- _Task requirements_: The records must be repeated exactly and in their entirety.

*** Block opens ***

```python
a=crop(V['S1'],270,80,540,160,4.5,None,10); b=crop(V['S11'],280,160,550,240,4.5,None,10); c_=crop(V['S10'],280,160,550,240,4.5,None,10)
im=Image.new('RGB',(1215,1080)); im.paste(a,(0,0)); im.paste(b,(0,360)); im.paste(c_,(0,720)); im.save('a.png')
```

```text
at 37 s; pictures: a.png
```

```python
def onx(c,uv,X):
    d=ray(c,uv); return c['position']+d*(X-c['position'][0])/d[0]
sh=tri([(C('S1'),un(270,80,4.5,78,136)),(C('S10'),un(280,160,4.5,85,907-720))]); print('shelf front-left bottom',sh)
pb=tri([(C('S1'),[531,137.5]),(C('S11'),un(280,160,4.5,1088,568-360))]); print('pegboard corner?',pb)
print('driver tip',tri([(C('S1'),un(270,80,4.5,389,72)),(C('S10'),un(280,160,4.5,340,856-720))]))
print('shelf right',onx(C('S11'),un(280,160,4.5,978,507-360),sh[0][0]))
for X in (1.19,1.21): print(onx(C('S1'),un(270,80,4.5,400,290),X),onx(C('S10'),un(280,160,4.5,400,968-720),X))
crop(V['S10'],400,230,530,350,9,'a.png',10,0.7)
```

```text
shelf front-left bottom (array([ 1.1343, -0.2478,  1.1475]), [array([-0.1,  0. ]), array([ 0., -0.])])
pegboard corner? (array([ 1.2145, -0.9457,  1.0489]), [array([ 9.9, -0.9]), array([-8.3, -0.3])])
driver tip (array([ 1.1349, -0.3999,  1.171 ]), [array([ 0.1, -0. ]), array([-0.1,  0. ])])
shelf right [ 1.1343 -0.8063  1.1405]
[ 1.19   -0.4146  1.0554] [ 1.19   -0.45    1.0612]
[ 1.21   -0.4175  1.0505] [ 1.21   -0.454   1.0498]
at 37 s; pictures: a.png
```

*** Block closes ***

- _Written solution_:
```python
a=crop(V['S1'],270,80,540,160,4.5,None,10); b=crop(V['S11'],280,160,550,240,4.5,None,10); c_=crop(V['S10'],280,160,550,240,4.5,None,10)
im=Image.new('RGB',(1215,1080)); im.paste(a,(0,0)); im.paste(b,(0,360)); im.paste(c_,(0,720)); im.save('a.png')
```

```text
at 37 s; pictures: a.png
```

```python
def onx(c,uv,X):
    d=ray(c,uv); return c['position']+d*(X-c['position'][0])/d[0]
sh=tri([(C('S1'),un(270,80,4.5,78,136)),(C('S10'),un(280,160,4.5,85,907-720))]); print('shelf front-left bottom',sh)
pb=tri([(C('S1'),[531,137.5]),(C('S11'),un(280,160,4.5,1088,568-360))]); print('pegboard corner?',pb)
print('driver tip',tri([(C('S1'),un(270,80,4.5,389,72)),(C('S10'),un(280,160,4.5,340,856-720))]))
print('shelf right',onx(C('S11'),un(280,160,4.5,978,507-360),sh[0][0]))
for X in (1.19,1.21): print(onx(C('S1'),un(270,80,4.5,400,290),X),onx(C('S10'),un(280,160,4.5,400,968-720),X))
crop(V['S10'],400,230,530,350,9,'a.png',10,0.7)
```

```text
shelf front-left bottom (array([ 1.1343, -0.2478,  1.1475]), [array([-0.1,  0. ]), array([ 0., -0.])])
pegboard corner? (array([ 1.2145, -0.9457,  1.0489]), [array([ 9.9, -0.9]), array([-8.3, -0.3])])
driver tip (array([ 1.1349, -0.3999,  1.171 ]), [array([ 0.1, -0. ]), array([-0.1,  0. ])])
shelf right [ 1.1343 -0.8063  1.1405]
[ 1.19   -0.4146  1.0554] [ 1.19   -0.45    1.0612]
[ 1.21   -0.4175  1.0505] [ 1.21   -0.454   1.0498]
at 37 s; pictures: a.png
```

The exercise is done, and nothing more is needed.